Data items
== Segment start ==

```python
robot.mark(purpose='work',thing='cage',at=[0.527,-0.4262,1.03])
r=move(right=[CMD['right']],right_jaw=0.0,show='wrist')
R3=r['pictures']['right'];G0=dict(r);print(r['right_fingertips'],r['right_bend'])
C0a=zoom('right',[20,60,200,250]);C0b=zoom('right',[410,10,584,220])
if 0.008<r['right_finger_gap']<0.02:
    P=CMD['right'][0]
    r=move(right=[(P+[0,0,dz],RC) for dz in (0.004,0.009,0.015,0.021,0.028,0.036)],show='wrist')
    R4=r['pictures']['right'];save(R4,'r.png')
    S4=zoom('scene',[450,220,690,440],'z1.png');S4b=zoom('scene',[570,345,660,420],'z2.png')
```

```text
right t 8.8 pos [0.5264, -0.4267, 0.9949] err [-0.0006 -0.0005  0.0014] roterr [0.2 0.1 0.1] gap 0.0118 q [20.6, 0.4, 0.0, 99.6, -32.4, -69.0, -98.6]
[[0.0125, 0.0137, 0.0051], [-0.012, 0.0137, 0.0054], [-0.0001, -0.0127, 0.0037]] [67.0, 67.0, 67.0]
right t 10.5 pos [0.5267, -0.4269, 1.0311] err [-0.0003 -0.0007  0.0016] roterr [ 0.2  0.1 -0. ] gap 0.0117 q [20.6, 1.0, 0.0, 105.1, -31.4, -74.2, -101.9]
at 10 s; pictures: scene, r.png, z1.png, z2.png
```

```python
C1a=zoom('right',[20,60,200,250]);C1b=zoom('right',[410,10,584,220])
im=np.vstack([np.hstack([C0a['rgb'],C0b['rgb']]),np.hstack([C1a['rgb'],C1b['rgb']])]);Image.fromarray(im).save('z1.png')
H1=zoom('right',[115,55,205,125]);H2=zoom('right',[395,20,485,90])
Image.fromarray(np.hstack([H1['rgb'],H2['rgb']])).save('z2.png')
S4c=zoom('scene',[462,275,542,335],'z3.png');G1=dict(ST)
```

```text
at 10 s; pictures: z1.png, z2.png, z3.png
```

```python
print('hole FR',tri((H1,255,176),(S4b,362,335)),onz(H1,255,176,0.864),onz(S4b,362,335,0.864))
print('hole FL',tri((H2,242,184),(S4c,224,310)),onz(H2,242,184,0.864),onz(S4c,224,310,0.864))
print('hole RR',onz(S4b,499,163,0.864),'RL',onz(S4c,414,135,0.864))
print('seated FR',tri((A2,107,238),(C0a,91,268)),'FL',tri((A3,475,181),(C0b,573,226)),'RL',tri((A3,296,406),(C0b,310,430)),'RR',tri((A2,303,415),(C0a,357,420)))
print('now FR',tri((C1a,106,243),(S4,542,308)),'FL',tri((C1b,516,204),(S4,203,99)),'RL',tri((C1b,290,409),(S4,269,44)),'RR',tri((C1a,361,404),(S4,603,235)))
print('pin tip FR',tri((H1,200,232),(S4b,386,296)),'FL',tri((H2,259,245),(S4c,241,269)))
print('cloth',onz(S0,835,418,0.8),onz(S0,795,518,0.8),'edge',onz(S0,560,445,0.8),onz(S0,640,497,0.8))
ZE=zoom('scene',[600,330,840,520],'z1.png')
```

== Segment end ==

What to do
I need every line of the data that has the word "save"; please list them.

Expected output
    R4=r['pictures']['right'];save(R4,'r.png')
im=np.vstack([np.hstack([C0a['rgb'],C0b['rgb']]),np.hstack([C1a['rgb'],C1b['rgb']])]);Image.fromarray(im).save('z1.png')
Image.fromarray(np.hstack([H1['rgb'],H2['rgb']])).save('z2.png')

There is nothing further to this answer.